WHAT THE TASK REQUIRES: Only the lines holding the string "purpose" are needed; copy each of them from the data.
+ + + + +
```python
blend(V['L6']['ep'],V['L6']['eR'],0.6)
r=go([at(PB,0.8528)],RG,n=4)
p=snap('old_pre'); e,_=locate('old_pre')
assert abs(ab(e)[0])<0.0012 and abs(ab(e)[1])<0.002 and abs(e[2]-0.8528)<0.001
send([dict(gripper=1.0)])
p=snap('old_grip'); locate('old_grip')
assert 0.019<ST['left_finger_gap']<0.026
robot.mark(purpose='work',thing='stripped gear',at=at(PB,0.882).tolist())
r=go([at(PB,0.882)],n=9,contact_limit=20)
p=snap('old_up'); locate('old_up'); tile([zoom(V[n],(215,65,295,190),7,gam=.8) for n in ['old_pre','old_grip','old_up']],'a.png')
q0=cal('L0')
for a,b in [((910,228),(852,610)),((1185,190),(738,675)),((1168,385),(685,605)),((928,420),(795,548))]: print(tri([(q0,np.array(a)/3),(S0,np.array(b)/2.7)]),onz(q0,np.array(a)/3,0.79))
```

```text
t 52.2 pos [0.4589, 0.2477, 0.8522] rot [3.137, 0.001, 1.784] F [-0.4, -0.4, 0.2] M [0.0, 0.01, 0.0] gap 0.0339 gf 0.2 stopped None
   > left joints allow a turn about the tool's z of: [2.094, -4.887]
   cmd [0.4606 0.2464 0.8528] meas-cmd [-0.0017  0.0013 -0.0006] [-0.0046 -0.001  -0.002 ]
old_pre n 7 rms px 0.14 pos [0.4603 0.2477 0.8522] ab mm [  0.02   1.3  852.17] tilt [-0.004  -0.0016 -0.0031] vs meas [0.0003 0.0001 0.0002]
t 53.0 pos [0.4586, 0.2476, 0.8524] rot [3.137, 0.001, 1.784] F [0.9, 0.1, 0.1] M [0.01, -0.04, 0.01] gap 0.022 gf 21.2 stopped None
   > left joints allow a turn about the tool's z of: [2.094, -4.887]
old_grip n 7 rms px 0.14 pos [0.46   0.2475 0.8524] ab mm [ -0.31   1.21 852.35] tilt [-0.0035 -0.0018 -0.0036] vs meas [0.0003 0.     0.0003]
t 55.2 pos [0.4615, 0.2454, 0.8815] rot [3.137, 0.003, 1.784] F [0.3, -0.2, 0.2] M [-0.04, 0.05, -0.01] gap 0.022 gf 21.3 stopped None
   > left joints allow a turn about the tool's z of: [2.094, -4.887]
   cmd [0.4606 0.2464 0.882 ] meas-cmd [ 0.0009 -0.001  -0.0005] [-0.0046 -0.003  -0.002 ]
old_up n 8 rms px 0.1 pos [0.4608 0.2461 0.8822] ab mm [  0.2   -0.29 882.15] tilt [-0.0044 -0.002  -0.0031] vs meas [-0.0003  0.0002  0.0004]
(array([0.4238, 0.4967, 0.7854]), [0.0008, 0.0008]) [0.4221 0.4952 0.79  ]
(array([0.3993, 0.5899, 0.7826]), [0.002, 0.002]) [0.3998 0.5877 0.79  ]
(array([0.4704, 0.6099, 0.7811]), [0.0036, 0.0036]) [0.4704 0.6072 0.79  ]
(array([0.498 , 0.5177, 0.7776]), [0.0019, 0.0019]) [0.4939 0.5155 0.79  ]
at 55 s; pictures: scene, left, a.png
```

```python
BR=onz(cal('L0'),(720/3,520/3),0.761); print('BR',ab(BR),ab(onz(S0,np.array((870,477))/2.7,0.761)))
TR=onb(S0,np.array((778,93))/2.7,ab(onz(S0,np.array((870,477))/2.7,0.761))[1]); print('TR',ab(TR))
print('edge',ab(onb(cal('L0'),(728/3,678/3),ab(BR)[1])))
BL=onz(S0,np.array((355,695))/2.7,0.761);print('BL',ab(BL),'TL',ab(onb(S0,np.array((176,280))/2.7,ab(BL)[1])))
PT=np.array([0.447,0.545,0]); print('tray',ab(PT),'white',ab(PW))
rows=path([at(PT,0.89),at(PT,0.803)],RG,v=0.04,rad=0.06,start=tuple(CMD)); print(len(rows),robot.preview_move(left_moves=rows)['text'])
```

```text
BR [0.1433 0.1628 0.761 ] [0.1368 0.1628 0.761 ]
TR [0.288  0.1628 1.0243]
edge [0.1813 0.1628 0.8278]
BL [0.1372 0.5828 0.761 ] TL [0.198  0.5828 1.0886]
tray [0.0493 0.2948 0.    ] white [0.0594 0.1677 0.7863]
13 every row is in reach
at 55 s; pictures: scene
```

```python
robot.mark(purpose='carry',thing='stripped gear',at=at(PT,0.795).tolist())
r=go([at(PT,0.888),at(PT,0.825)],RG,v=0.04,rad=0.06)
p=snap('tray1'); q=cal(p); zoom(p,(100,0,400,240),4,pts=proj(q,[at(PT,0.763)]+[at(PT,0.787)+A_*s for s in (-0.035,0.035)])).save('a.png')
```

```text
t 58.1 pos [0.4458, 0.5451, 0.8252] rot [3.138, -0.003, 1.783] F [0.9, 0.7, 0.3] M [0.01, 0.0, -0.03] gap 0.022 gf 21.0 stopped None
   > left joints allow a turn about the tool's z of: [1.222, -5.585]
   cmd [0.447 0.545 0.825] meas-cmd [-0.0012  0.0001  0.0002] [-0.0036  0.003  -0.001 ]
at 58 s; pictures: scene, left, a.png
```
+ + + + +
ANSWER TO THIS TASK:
robot.mark(purpose='work',thing='stripped gear',at=at(PB,0.882).tolist())
robot.mark(purpose='carry',thing='stripped gear',at=at(PT,0.795).tolist())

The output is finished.